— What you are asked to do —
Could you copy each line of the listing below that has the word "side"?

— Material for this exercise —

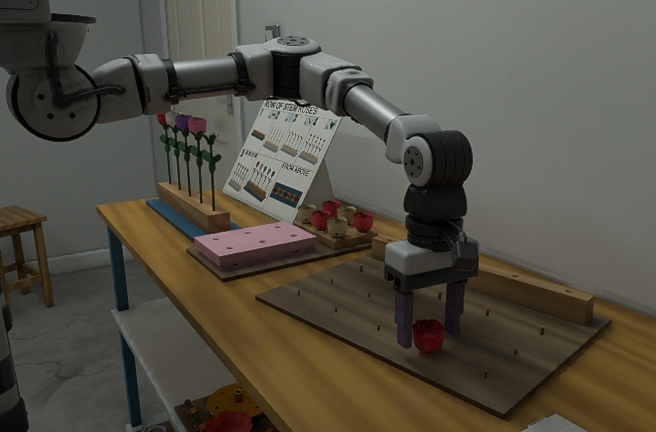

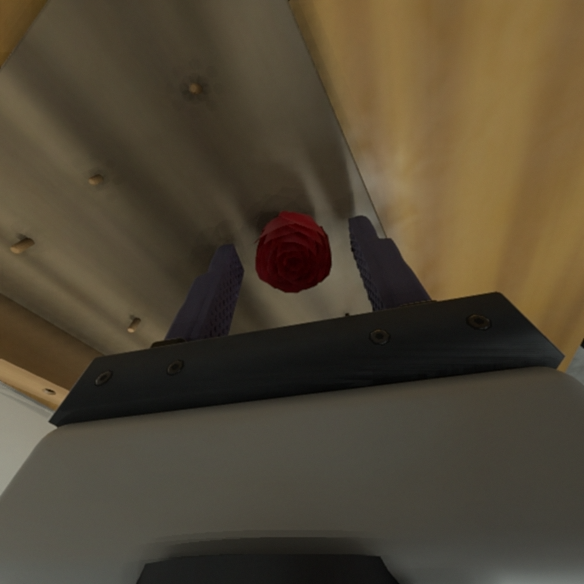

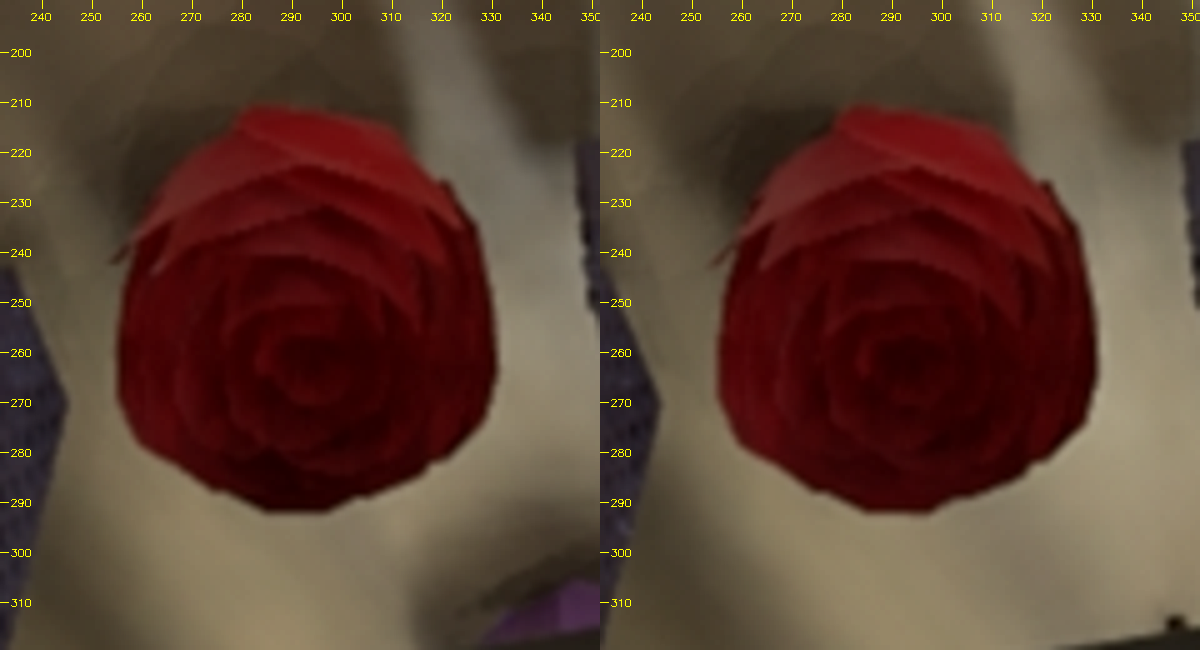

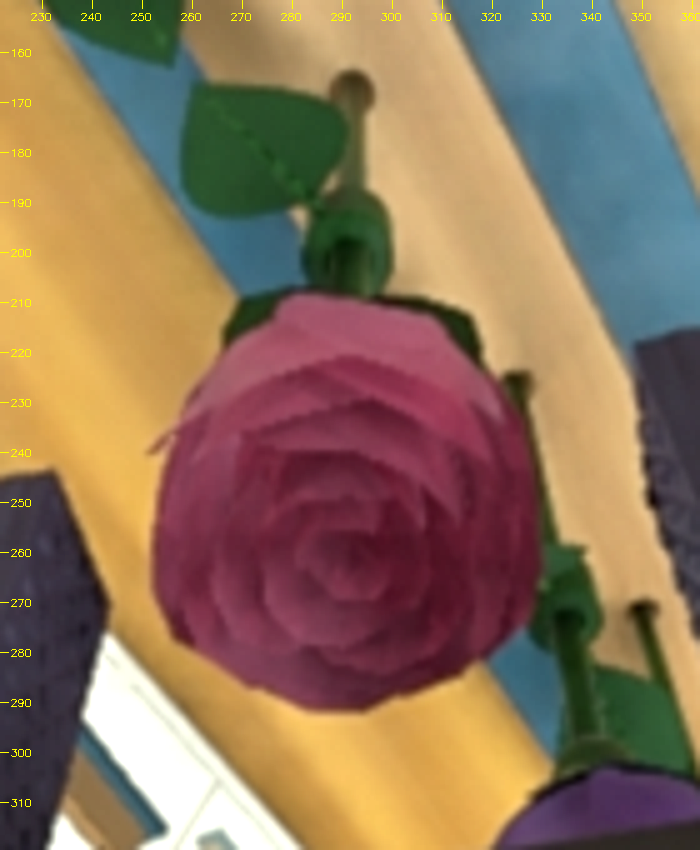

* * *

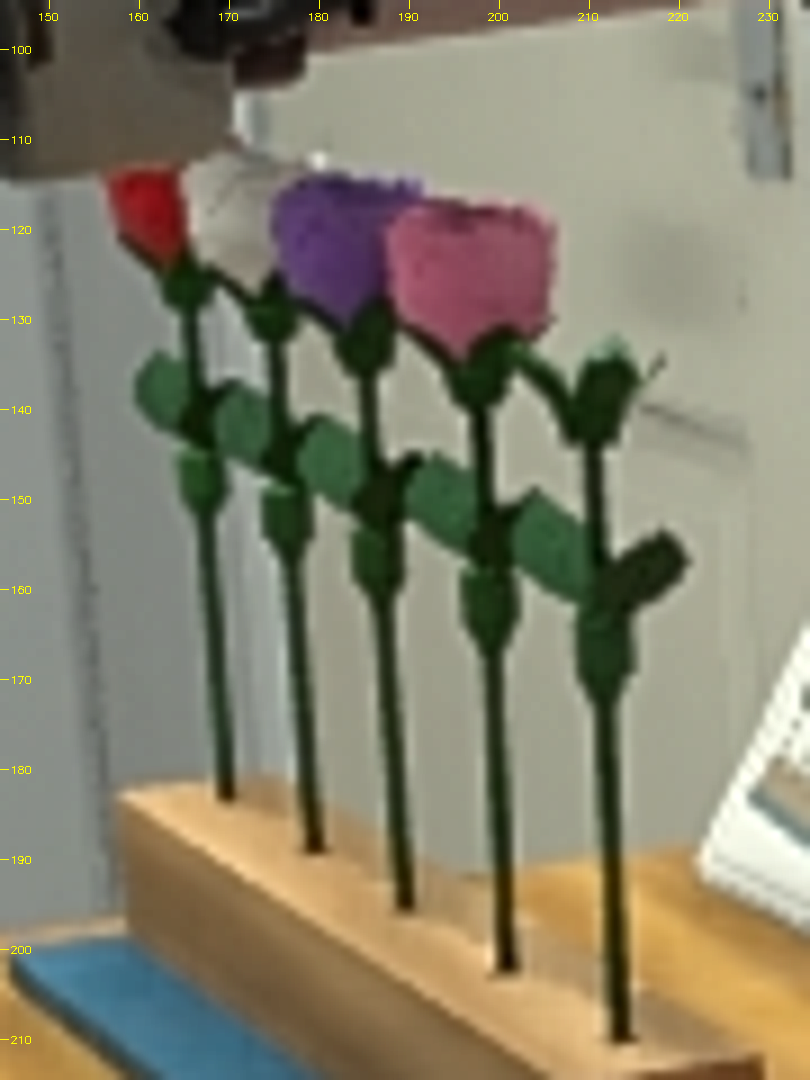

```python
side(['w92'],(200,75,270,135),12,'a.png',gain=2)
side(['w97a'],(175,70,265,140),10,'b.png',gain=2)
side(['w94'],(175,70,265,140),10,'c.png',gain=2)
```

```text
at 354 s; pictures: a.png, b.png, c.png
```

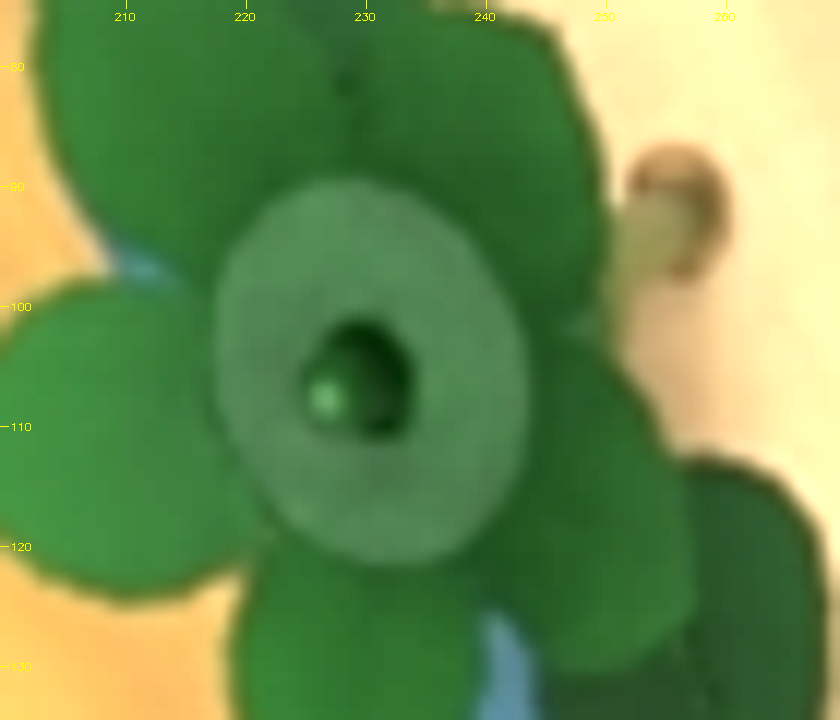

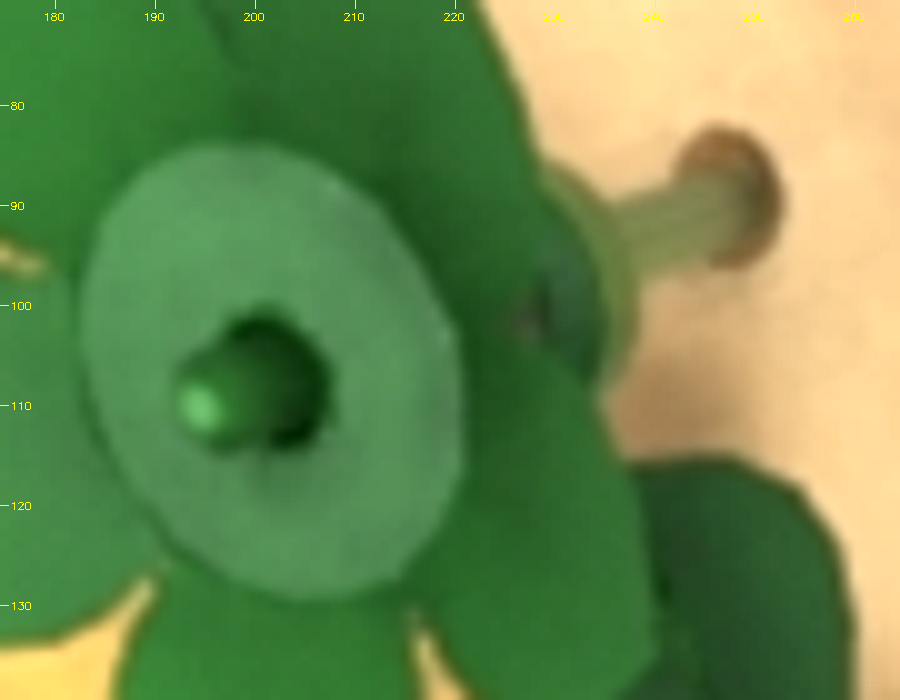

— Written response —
side(['w92'],(200,75,270,135),12,'a.png',gain=2)
side(['w97a'],(175,70,265,140),10,'b.png',gain=2)
side(['w94'],(175,70,265,140),10,'c.png',gain=2)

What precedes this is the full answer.